Los cabezas de martillo se muestran inamovibles en este aspecto: si lees a Stephen King, por ejemplo, eres un microbio y un pigmeo mental y mereces ser emasculado para no contaminar a la especie humana. ¿Por qué? Porque para un cabeza de martillo, los productos de consumo masivo no pueden ser buenos. Por su propia naturaleza. Si has ido al cine a ver Silencio, que no la ha visto ni Dios, eres un cinéfilo. Si has ido a ver Kong: Skull Island, das ascopena y mejor que te mueras pronto. Es el razonamiento McDonalds: «las cadenas de comida rápida venden muchos menúes porque su negocio es la cantidad, no la calidad.

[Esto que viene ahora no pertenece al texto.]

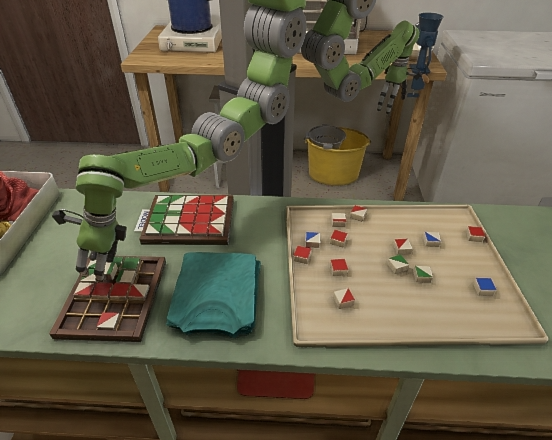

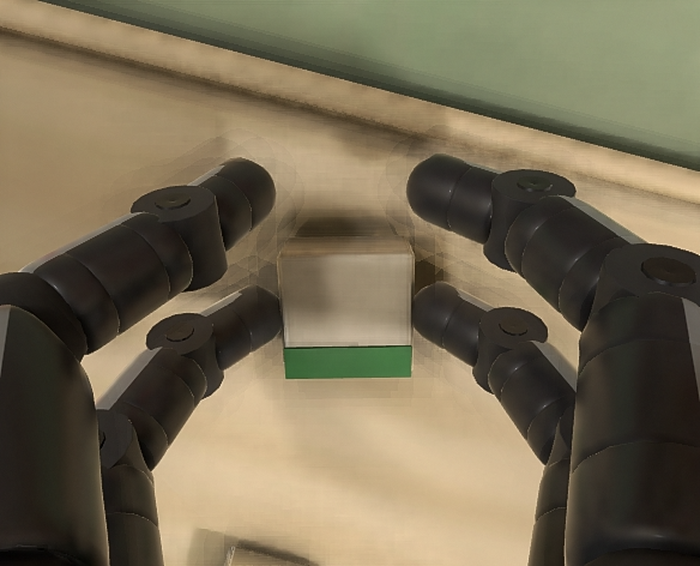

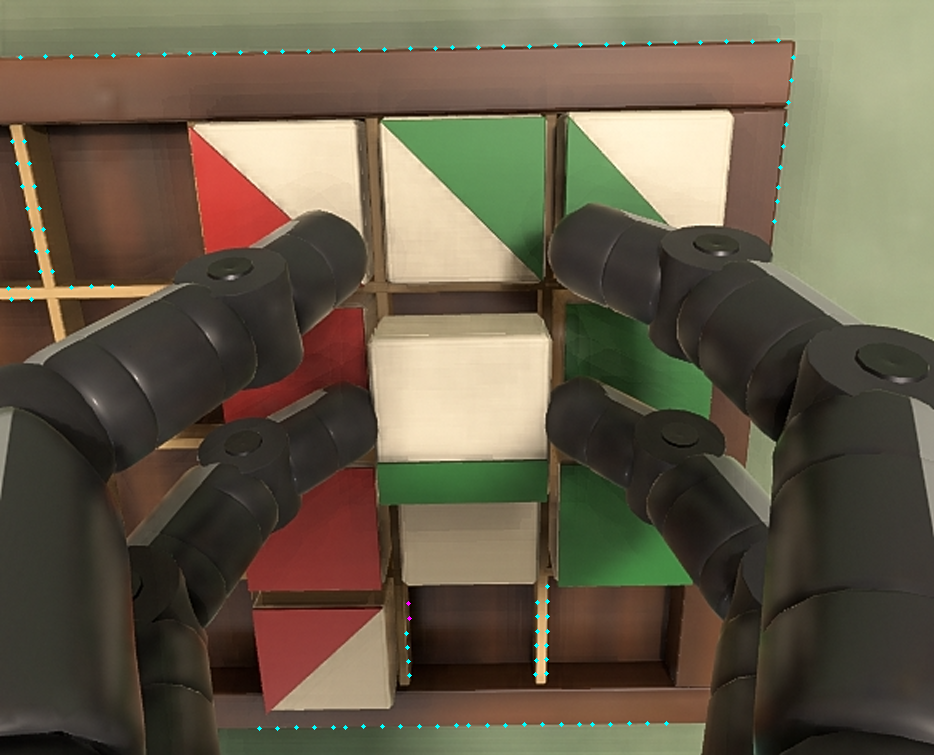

Para disimular el mal sabor de sus platos emplean saborizantes artificiales que nos engordan, nos hacen enfermar y nos estragan el sentido del gusto. Así pues, todo lo que se vende en grandes cantidades tiene que ser malo por fuerza y deberías suicidarte antes que meter más dinero en las ya preñadas arcas de esas corporaciones criminales.»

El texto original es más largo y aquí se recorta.